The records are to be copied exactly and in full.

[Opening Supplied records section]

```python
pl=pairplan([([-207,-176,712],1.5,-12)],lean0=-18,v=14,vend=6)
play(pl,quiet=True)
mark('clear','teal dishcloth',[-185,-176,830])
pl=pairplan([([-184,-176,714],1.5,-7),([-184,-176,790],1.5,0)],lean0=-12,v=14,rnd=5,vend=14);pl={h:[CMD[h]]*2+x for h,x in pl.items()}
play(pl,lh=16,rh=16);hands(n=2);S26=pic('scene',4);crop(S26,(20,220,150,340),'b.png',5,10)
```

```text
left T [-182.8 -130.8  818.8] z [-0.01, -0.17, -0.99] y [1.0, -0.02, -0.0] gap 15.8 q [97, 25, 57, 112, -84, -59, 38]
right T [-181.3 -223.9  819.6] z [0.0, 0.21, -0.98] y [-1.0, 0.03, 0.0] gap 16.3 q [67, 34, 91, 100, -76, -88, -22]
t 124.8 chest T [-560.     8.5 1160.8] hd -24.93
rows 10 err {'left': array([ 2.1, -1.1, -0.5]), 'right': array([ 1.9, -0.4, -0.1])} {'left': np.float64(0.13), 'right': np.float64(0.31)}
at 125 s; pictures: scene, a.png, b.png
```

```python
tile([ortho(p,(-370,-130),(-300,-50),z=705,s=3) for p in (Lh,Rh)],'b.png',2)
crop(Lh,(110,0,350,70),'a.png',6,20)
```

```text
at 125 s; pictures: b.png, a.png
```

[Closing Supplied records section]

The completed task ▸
```python
pl=pairplan([([-207,-176,712],1.5,-12)],lean0=-18,v=14,vend=6)
play(pl,quiet=True)
mark('clear','teal dishcloth',[-185,-176,830])
pl=pairplan([([-184,-176,714],1.5,-7),([-184,-176,790],1.5,0)],lean0=-12,v=14,rnd=5,vend=14);pl={h:[CMD[h]]*2+x for h,x in pl.items()}
play(pl,lh=16,rh=16);hands(n=2);S26=pic('scene',4);crop(S26,(20,220,150,340),'b.png',5,10)
```

```text
left T [-182.8 -130.8  818.8] z [-0.01, -0.17, -0.99] y [1.0, -0.02, -0.0] gap 15.8 q [97, 25, 57, 112, -84, -59, 38]
right T [-181.3 -223.9  819.6] z [0.0, 0.21, -0.98] y [-1.0, 0.03, 0.0] gap 16.3 q [67, 34, 91, 100, -76, -88, -22]
t 124.8 chest T [-560.     8.5 1160.8] hd -24.93
rows 10 err {'left': array([ 2.1, -1.1, -0.5]), 'right': array([ 1.9, -0.4, -0.1])} {'left': np.float64(0.13), 'right': np.float64(0.31)}
at 125 s; pictures: scene, a.png, b.png
```

```python
tile([ortho(p,(-370,-130),(-300,-50),z=705,s=3) for p in (Lh,Rh)],'b.png',2)
crop(Lh,(110,0,350,70),'a.png',6,20)
```

```text
at 125 s; pictures: b.png, a.png
```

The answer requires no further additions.